I joined the Friends of the Far North Line a couple of years ago, having moved to the Beauly area four years ago and I am a regular user of the train into Inverness. I started trainspotting in 1963 in Lewes in East Sussex and have never given up. I am at the present reading Highland Survivor by David Spaven.
Unfortunately, my wife has Parkinson's disease and attends singing and keep-fit classes in Inverness with other Parkinson sufferers. She was talking to other members of the class who visit Glasgow for various treatments and queried if they travel by train. She was surprised at the response, "God no, we all use coaches, which travel every hour, the trains are so unreliable and are often cancelled." If you have appointments, you cannot rely on the railways.
If the railways are to survive in Scotland, surely something has to be done to improve the service. The SNP wants to make Scotland green, but instead is making more of the A9 dual-carriageway, and ignoring the railway. The coach guarantees you a reserved seat while the train does not even guarantee you a seat at all, as my wife has experienced in the past. What a travesty that Scottish railways cannot even provide a service for its own people.
As an occasional user of the A9 I always look forward to assessing how the dualling project is progressing towards the projected completion date of 2025 as to my inexperienced eyes given the slow rate of progress 2025 is unlikely to be achieved and given the fiasco of some major civil constructions finishing late and going over budget one feels the same will happen with the A9. So, I was not surprised to find recently (September) that the only activity taking place was on the Bankfoot section north of Perth.
What has prompted me to put pen to paper was the startling revelation in FNE 78 that it is now public knowledge that the single section at Dunkeld is likely to account for almost 50% of the total projected cost of the project.
I am not a civil engineer, my initial career being in aeronautical engineering, I am though, interested in geography and geology of which the route of the A9 provides some very interesting examples. This leads to the question that if the Dunkeld section can cost so much how much will it be to build the Slochd and Carrbridge sections, to name just two. It is not rocket science to realise that, as I recently wrote in my letter to MPs, "They could abandon those sections leaving the road as a single carriageway and divert the funds saved into improving the entire rail structure north of Perth. Again it is a matter of applying the Pareto Principle to the costs involved in dualling. Eighty percent of the total cost of dualling will be absorbed by dualling the difficult parts whilst 20% is incurred on the simple parts."
Surely our northern MSPs will occasionally look out of the train window before they get to Aviemore and wonder just where the new carriageway is going to be routed. Even the sight of the rock drilling/soil sampling teams didn't give a great deal away.
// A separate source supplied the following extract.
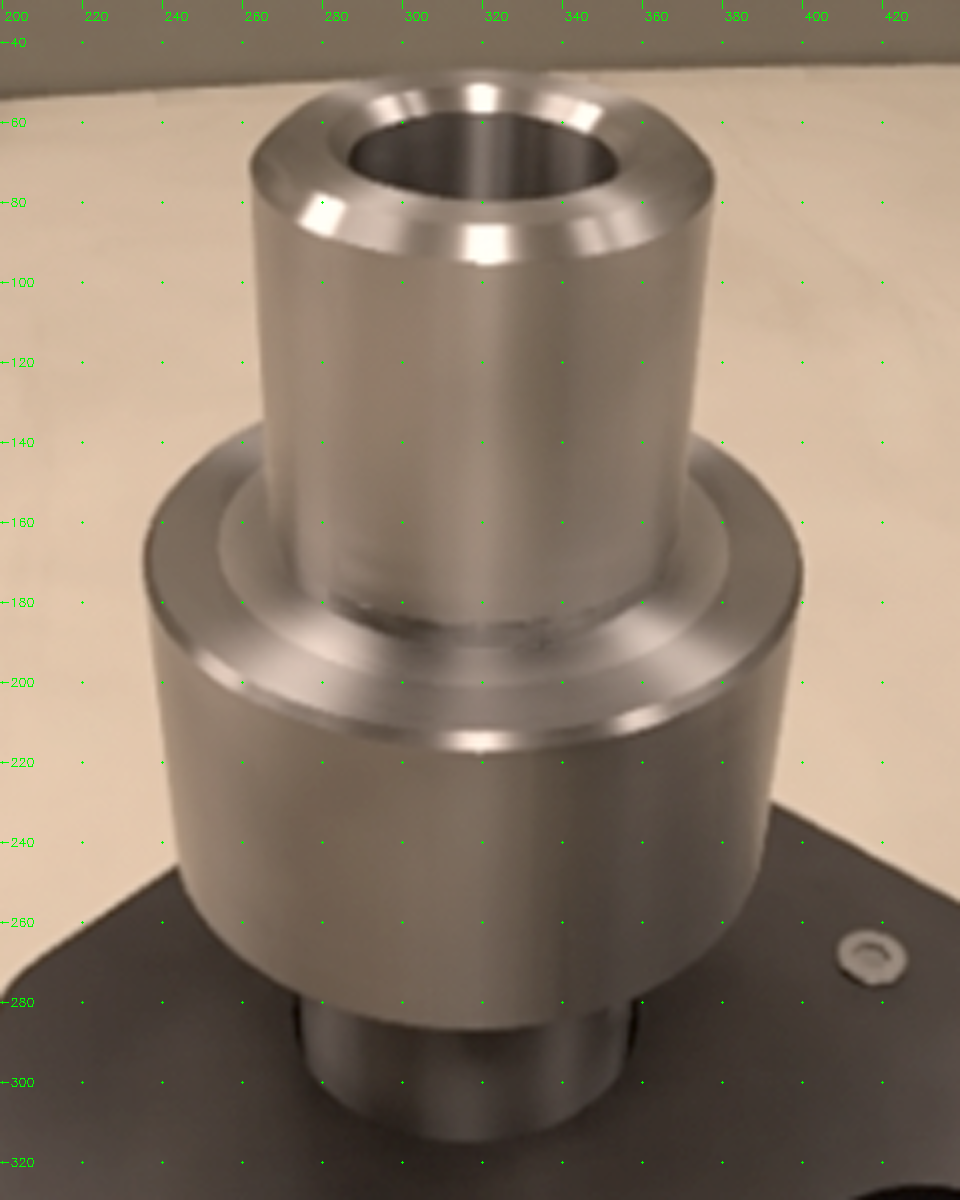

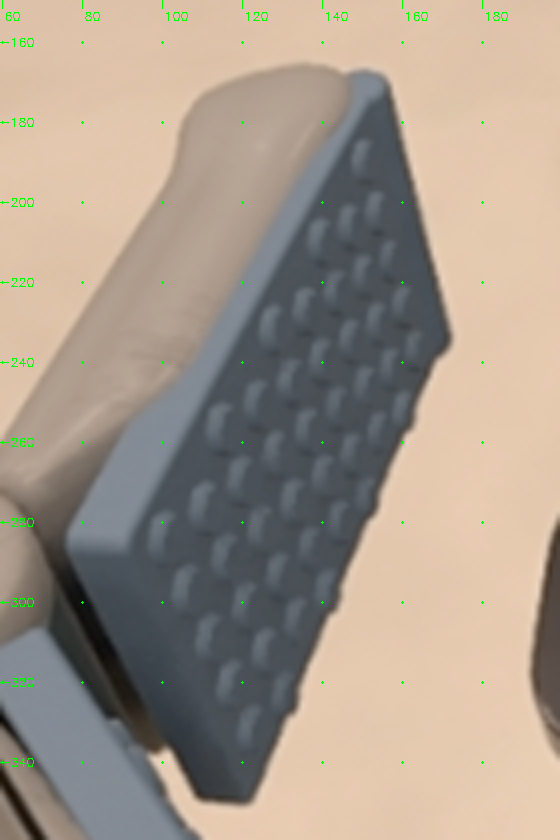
Just in case I was being too negative I decided to look at a few websites detailing the various aspects of the dualling only to discover that very few were up to date and one, www.roads.org.uk, showed that all sections were scheduled to have been started by now with 2019+ being the latest! Perhaps they are too embarrassed to show the latest situation.So, where do we go from here? I am not advocating that we pursue their tardiness but to make good use of the fact and push for the realisation that matters are not going well and with the simple expedient of abandoning the difficult expensive sections and diverting the money to rail the Scottish Parliament would achieve a win- win situation. Rail users will be extremely happy. Road users will get some very useful sections of dual carriageway plus a saving in the major delays caused by driving through miles of roads works often frustrated by the apparent lack of effort being put into completion.
Roger also sent a copy of this letter to all the MSPs who work for his area, adding a paragraph asking that they do their best to encourage the diversion of funds from the A9 dualling budget to rail projects. He suggested this would not only result in significant benefits all round but would gain the respect of road and rail travellers for the governance of Scotland, a win-win situation.
Unfortunately, as John Finnie MSP (Green Party), one of our Vice Presidents, pointed out, "The Scottish Government and the three other opposition parties are all fully committed to those dualling projects."
He did receive a fairly supportive response, presumably because no MSP can fail to notice the eye-watering cost of widening an already fast road, or fail to realise how much railway infrastructure could be provided instead. On the evidence of those replies there does seem to be cross-party support for improving the Highland Main Line as well - this, as we frequently point out, is an urgent requirement for Scotland.